I’m writing this, my first post of the new school year, after reading a recent ‘tongue and cheek’ TeachThought article about the Perfect Back to School Post. Placing finger to keyboard (who says pen to paper anymore?), I realize that I am not following the TeachThought ‘rules’:
- I’m not taking a stand on some trending issue – some challenge teachers face or want to read about: standards, technology, collaboration;
- I don’t really have any pedagogical tips from which stakeholders can benefit;
- I’m not offering up a new digital tool and contextualizing it with the very latest edu-jargon;
- I’m not including a slideshare, video or infographic for something that might go viral;
- I haven’t crafted a misleading title that doesn’t begin to deliver the content it promises.
So what, for those of you still reading, am I offering? Well, hopefully, a humanistic framework, a reminder really, of what matters most as we set forward in our school year and initiate our educational action plans.
In reflecting upon the year ahead of us, it’s hard not to overlook the amount of change, at all levels, with which we will be dealing. However, change is universal and not unique to us as educators. One of the first things I read this summer brought this point home to me. Rem Koolhaas has been, after Frank Gehry, the most influential architect of our age. In the article, Architecture in the Age of Gehry, Koolhaas said something that still resonates with me today:
The areas of consensus shift unbelievably fast. The bubbles of certainty are constantly exploding. Any architectural project we do takes at least four or five years, so increasingly there is a discrepancy between the acceleration of culture and the continuing slowness of architecture.
With an appreciative sense of professional irony, we could substitute the word architecture for education. Our bubbles of certainty will always be exploding because teaching, our project, is not a process of moving incrementally toward a pre-established or provided solution: it is, if nothing else, open-ended and exploratory. However, amidst the daily pull between acceleration and slowness, in an environment where we are continually facing new and unpredictable challenges, what is our ‘constant’? In learning from and with some of the brightest and most caring educators here in #vsb39, I have come to appreciate that educational change is a process of learning best understood as knowledge creation within the context of human relationships.

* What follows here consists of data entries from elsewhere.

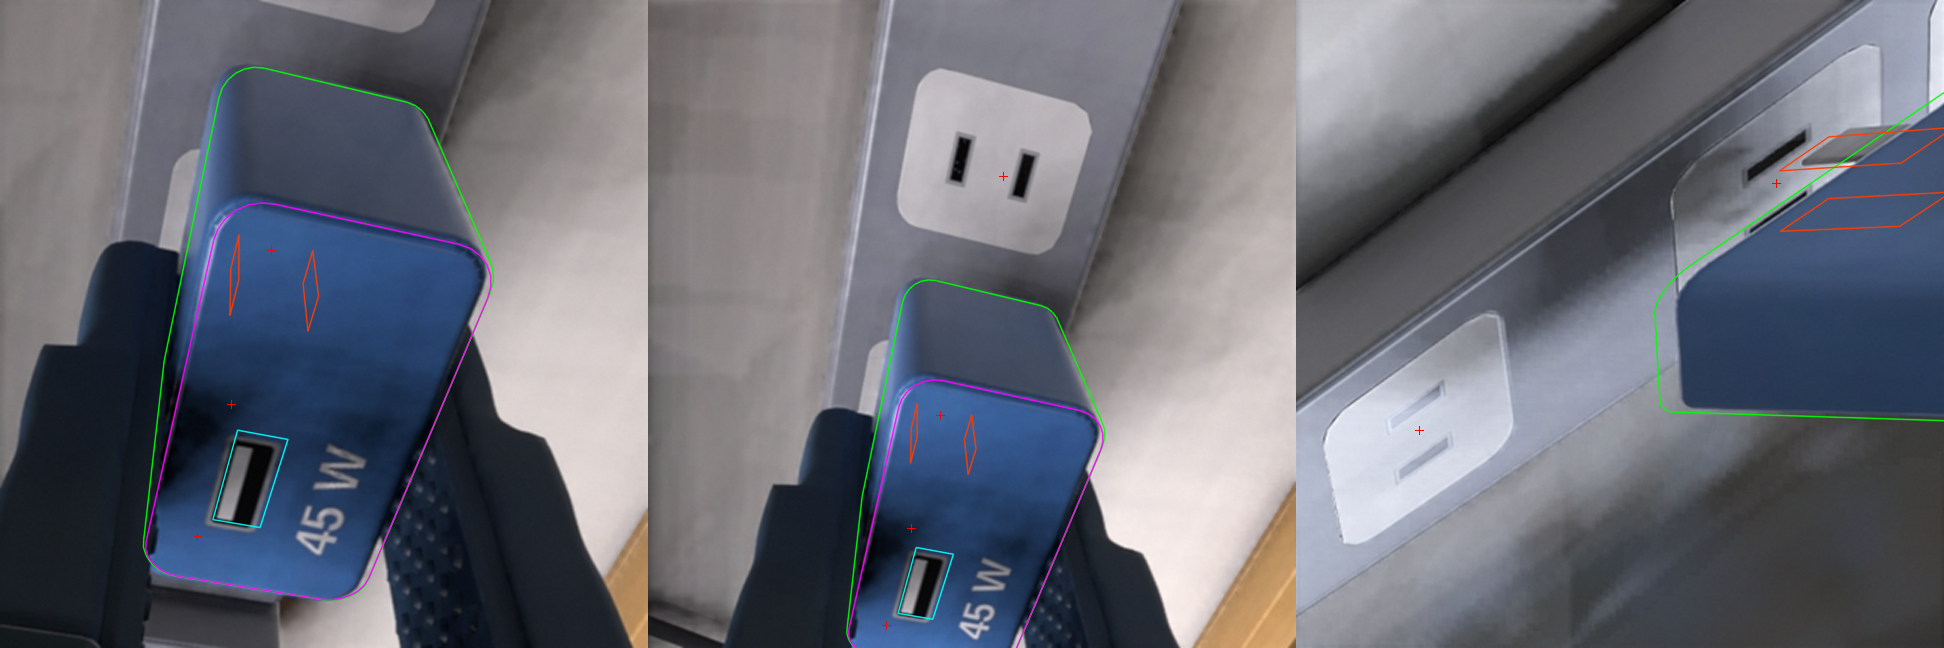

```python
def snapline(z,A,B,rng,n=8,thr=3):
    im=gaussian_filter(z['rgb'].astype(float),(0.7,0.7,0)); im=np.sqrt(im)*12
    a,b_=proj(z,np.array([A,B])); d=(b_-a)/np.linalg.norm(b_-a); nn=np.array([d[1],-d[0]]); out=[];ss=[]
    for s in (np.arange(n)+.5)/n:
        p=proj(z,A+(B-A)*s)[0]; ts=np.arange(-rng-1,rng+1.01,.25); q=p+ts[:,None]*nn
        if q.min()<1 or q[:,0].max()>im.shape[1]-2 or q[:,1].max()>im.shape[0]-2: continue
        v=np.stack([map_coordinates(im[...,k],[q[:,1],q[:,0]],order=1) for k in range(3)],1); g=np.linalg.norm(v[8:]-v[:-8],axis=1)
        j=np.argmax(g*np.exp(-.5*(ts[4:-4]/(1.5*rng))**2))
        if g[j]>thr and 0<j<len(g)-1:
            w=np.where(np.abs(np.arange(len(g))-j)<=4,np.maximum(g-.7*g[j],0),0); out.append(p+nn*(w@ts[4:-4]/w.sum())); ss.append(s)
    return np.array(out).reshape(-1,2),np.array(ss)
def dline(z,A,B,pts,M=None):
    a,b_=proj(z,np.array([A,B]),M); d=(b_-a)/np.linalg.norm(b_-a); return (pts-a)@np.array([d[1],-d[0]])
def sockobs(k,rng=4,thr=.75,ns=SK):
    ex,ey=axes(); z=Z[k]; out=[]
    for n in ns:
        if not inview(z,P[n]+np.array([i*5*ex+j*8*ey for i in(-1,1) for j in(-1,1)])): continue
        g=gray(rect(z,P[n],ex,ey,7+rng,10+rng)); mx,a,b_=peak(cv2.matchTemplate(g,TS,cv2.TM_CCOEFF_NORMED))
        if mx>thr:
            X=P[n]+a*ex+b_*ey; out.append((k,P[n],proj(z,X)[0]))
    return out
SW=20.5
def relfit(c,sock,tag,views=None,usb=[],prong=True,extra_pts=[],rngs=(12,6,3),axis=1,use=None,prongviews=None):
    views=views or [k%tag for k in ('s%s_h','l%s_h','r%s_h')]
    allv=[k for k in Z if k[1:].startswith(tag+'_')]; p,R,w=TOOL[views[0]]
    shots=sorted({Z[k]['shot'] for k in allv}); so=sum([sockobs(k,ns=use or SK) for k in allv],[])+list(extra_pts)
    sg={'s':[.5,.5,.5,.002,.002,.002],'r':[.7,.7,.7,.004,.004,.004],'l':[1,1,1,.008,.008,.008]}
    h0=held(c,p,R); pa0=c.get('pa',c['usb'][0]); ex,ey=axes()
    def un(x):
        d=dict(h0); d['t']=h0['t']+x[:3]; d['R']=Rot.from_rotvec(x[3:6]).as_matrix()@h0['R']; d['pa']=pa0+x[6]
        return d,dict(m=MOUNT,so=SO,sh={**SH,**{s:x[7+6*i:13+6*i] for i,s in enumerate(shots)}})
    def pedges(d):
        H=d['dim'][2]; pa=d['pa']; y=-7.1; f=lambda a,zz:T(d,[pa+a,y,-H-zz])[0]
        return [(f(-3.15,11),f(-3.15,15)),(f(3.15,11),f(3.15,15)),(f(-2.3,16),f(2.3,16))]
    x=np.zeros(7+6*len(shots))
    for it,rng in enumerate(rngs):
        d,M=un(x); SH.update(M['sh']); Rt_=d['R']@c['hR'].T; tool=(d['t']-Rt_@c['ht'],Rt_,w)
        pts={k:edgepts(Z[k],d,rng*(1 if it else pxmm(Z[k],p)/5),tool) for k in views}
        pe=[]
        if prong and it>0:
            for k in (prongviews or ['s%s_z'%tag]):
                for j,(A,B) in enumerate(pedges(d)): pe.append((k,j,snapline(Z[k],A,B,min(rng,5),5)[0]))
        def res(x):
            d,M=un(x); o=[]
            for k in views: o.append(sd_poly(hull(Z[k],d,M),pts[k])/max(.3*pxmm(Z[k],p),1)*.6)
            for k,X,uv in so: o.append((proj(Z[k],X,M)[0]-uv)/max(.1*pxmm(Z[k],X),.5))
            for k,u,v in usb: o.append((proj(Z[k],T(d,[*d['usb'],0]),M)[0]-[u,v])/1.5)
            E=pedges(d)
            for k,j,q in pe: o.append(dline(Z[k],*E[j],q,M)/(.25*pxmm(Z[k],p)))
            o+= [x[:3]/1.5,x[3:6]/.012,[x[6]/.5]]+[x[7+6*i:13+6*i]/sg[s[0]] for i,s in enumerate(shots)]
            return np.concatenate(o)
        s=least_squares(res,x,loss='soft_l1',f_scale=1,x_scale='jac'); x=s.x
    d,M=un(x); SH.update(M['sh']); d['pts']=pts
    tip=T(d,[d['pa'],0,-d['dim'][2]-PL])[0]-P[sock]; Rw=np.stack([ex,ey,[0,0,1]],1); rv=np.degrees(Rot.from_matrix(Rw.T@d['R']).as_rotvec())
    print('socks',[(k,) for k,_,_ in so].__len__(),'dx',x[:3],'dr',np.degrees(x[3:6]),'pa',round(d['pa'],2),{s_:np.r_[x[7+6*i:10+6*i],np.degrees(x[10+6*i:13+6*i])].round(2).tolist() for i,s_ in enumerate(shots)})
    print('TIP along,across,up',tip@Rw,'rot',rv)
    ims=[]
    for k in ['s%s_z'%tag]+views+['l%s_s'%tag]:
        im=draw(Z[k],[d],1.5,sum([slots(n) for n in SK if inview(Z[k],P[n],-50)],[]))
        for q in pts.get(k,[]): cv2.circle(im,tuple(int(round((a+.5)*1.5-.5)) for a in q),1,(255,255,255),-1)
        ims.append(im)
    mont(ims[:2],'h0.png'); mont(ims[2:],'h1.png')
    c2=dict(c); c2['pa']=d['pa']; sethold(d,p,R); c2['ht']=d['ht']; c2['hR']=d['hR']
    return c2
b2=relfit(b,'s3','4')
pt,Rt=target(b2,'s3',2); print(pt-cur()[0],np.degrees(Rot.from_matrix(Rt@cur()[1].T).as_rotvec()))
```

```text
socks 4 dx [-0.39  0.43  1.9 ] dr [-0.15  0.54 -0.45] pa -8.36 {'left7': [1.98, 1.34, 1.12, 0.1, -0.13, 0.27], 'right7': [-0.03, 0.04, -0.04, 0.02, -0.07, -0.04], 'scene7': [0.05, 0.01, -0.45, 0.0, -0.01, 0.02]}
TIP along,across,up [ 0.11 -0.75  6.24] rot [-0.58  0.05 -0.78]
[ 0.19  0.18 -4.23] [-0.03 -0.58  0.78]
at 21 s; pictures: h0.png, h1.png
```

Michael Chabon, in his essay, Sky and Telescope, helps me make this point. Chabon writes of stargazing with his son. Looking into a telescope, he talks to his son about the sensation of feeling like he is four hundred million miles away, orbiting a star:
It kind of freaks me out to think about that, Dad,” my older son said after I had him look through the telescope at one of those endlessly deep and star-packed regions of space that look empty to the naked eye. “I mean, we’re so small.”
“True,” I said.
“We’re, like, nothing.”
“Well, yeah. Except to each other.”
And then I pointed the telescope at Jupiter and its brood of moons and had him take a look, and he did a little thrilling himself. It’s just so shocking somehow to see them there, plain as stars, when you can look at the same spot with no telescope and see a solitary speck of gold. “Think of Galileo,” I told my son. “You and I know those moons are going to be there, but Galileo had no idea when he first saw them that they were going to be there. He just had the weird inspiration to point a newfangled set of lenses at the king of planets and check it out. Think how surprised he must have been!”
“Okay, that’s awesome,” my son agreed, backing away from the eyepiece. “What happens if we point it at the moon?”

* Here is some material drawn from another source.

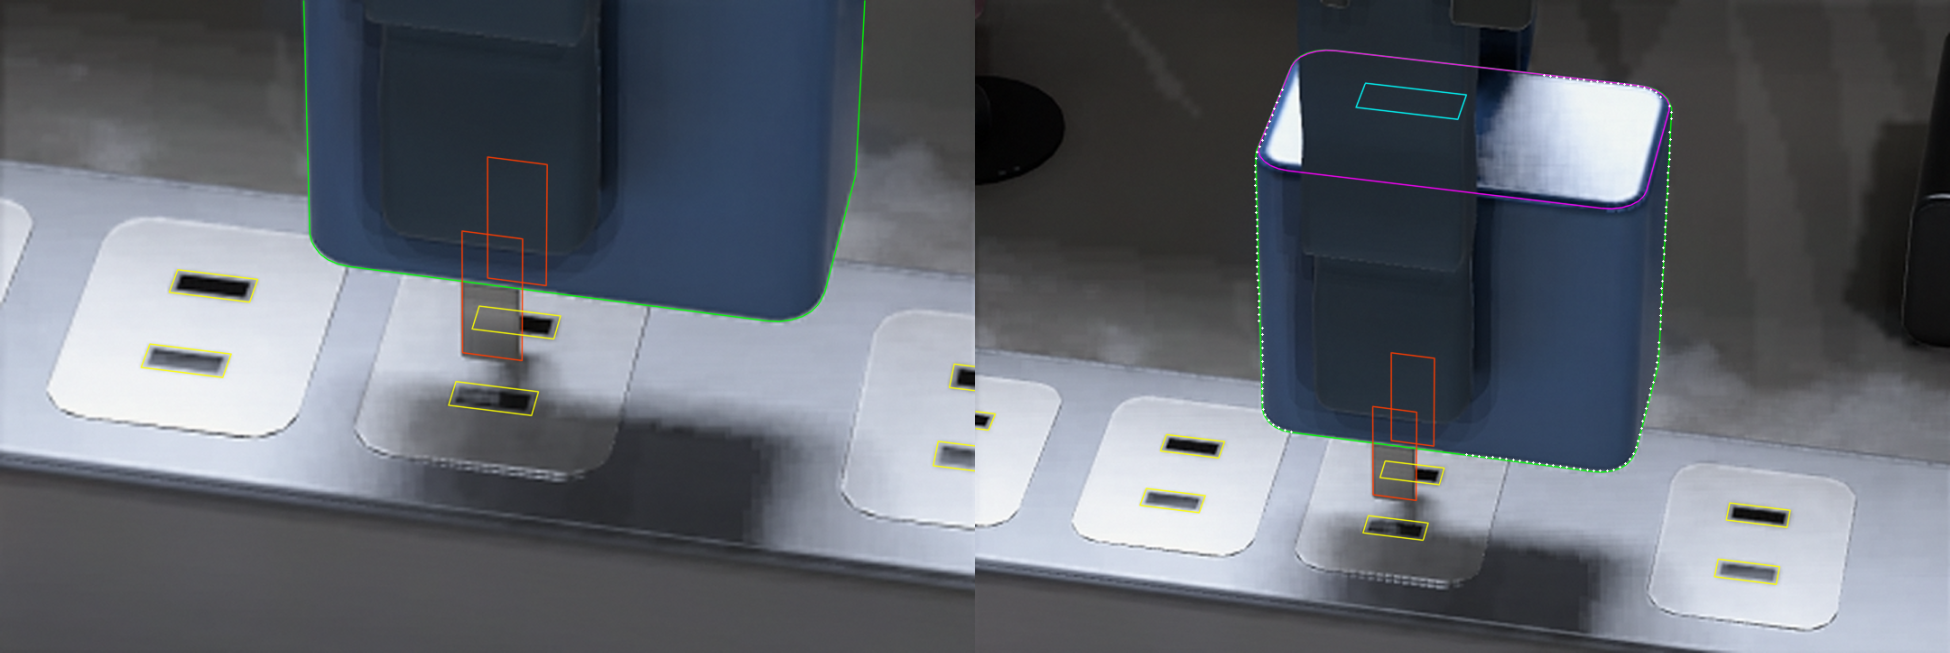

Maybe he or one of my children will turn out to have the gift of stars. He or she will be able to look up at the sky and see not myths and legends and a history of failure but information, gases and voids, cold, infernal, luminous and pure. Or maybe my children will just look up and remember the weight of my hand on their shoulders as they stood beside me on a warm summer night, the rasp of my beard against their cheek, my voice soft at their ear, telling them, Look.

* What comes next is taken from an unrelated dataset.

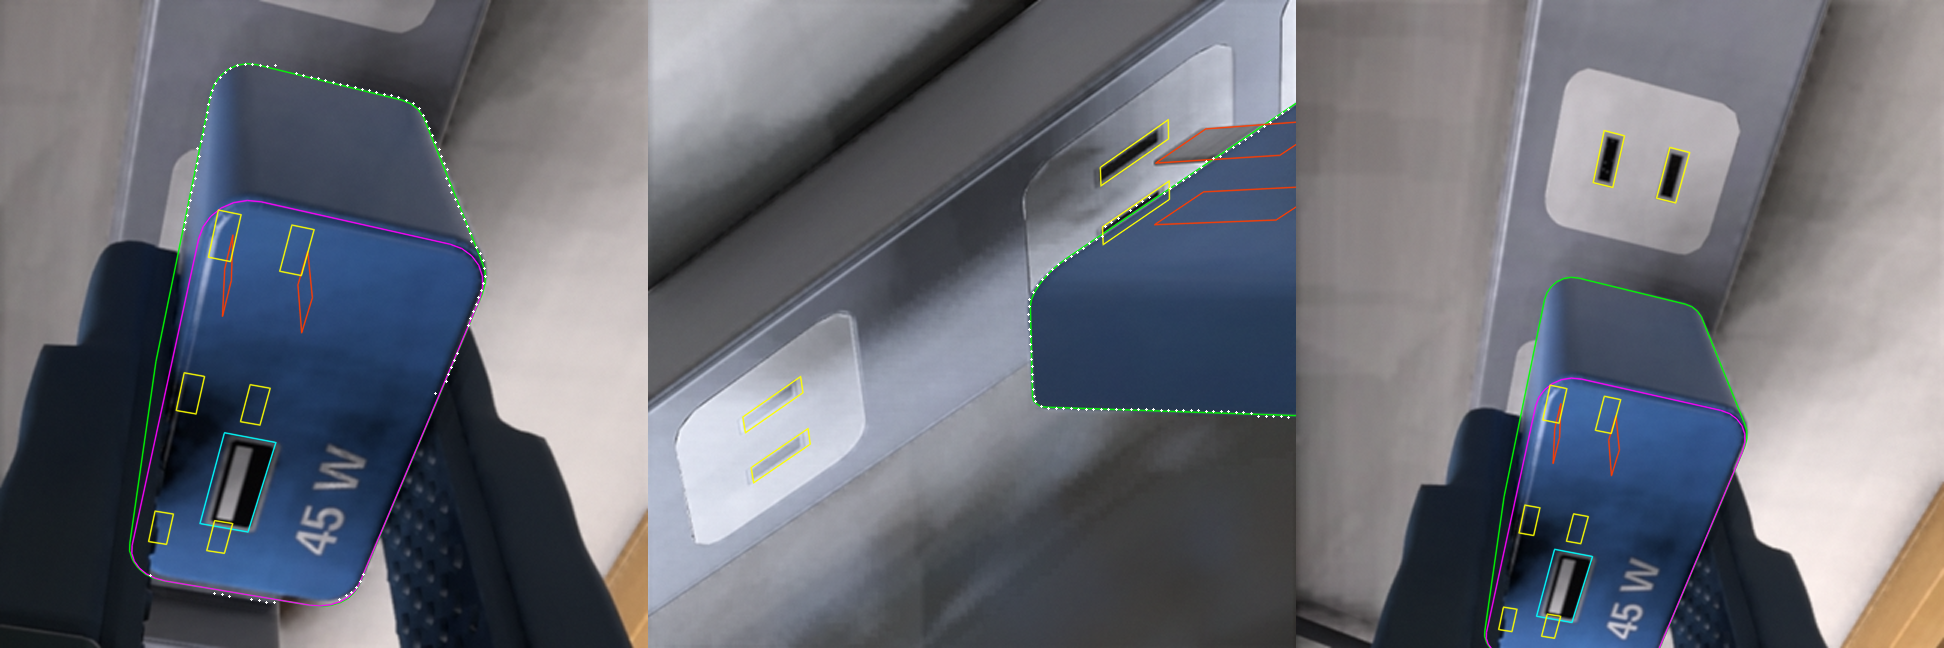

The one constant in Chabon’s life is the lived relationships with his children. As it is for him, so I have seen it is with all educators as we constantly manufacture opportunities to build understanding within the context of our relationships with students and with each other. Initiatives, directions and curriculum will always change. However, in continually speaking to the hearts of all, addressing not only what they learn but what they feel, we stay committed to the promise that our students will always remember how we took the time to reassuringly ask them to “look”, how we helped them understand that “we’re, like, everything to each other.”
It’s a framework, a way of being, wrapped into the respective action plans we carry forward as educators … everyday.